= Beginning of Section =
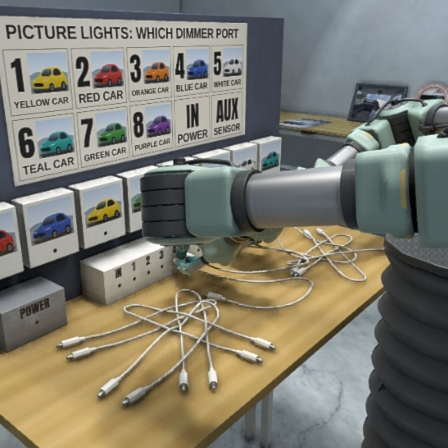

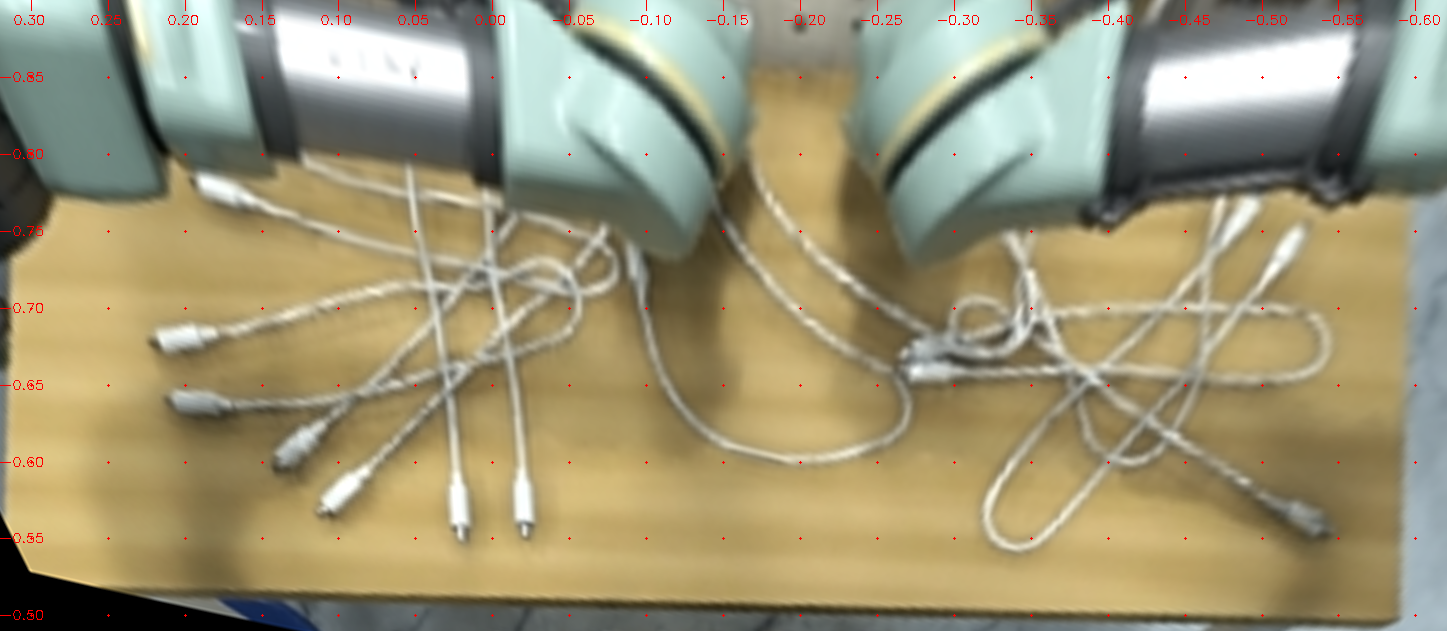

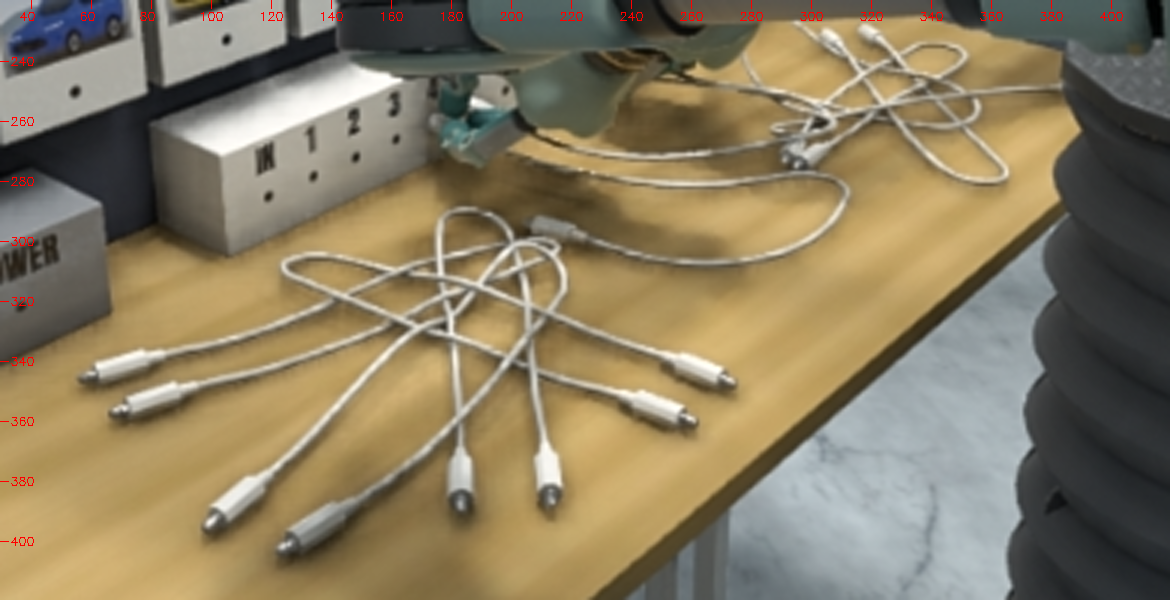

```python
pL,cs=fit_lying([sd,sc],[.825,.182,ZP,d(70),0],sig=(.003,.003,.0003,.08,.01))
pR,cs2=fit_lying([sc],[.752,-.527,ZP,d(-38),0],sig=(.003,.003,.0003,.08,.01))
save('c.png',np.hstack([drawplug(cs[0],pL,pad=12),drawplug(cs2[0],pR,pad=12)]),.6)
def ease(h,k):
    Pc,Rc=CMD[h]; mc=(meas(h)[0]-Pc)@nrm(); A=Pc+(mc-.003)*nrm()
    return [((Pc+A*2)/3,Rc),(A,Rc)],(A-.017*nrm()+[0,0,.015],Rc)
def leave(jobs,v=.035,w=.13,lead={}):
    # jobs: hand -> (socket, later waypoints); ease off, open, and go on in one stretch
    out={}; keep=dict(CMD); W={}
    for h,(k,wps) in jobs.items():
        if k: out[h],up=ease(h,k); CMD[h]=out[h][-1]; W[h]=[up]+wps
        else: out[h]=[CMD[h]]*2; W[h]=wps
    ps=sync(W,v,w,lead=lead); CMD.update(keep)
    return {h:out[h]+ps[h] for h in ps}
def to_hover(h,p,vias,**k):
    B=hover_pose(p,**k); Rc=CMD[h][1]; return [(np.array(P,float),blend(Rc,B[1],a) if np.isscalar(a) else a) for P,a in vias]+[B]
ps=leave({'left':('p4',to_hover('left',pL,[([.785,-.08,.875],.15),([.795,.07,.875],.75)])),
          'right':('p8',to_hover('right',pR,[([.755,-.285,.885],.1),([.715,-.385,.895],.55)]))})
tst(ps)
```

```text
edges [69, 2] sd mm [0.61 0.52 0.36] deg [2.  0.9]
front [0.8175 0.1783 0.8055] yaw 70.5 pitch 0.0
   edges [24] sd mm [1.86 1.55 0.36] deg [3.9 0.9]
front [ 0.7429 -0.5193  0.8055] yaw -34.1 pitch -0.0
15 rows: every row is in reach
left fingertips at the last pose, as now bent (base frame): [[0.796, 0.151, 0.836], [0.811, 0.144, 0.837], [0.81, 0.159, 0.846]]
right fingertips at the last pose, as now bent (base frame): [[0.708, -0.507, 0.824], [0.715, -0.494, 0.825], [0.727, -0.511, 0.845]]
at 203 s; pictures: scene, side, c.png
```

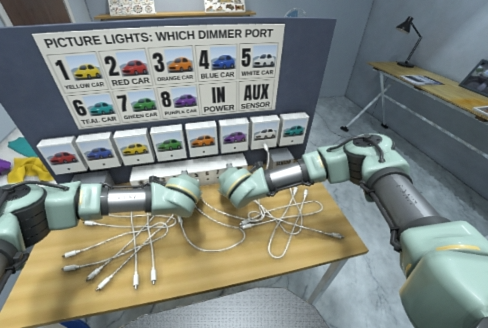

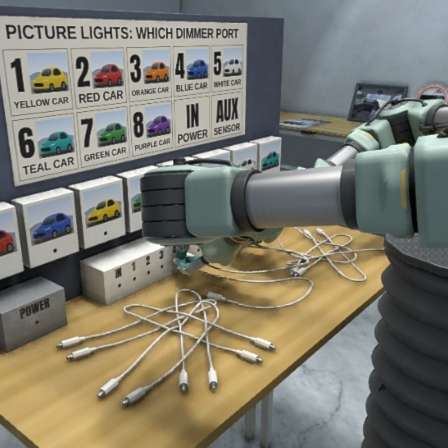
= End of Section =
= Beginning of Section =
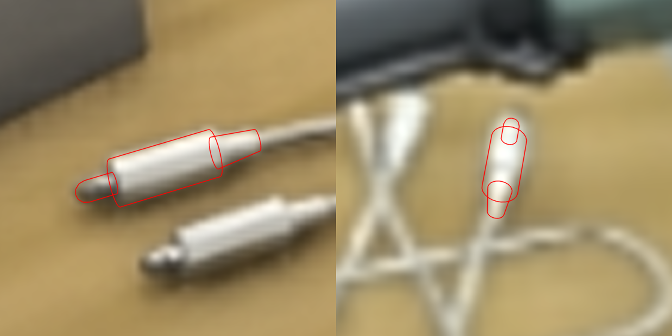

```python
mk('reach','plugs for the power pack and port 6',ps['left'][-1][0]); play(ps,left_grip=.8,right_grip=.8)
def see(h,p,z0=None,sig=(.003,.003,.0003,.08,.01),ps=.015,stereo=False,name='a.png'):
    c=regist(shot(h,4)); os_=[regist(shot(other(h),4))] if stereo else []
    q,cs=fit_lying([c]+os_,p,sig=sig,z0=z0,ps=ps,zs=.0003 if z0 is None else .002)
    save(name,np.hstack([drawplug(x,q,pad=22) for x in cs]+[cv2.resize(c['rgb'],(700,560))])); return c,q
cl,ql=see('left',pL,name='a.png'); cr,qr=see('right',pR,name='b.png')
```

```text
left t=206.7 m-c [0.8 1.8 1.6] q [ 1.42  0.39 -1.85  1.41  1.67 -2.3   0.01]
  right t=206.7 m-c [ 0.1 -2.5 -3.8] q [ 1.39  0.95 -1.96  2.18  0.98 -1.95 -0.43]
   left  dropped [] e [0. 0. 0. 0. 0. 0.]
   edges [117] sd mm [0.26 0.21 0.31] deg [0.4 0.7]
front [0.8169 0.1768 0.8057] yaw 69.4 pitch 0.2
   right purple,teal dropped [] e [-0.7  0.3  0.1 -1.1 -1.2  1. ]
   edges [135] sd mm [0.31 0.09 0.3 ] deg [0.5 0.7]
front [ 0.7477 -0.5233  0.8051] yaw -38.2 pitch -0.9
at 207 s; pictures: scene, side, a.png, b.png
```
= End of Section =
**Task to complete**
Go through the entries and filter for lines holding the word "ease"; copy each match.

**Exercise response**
def ease(h,k):
    # jobs: hand -> (socket, later waypoints); ease off, open, and go on in one stretch
        if k: out[h],up=ease(h,k); CMD[h]=out[h][-1]; W[h]=[up]+wps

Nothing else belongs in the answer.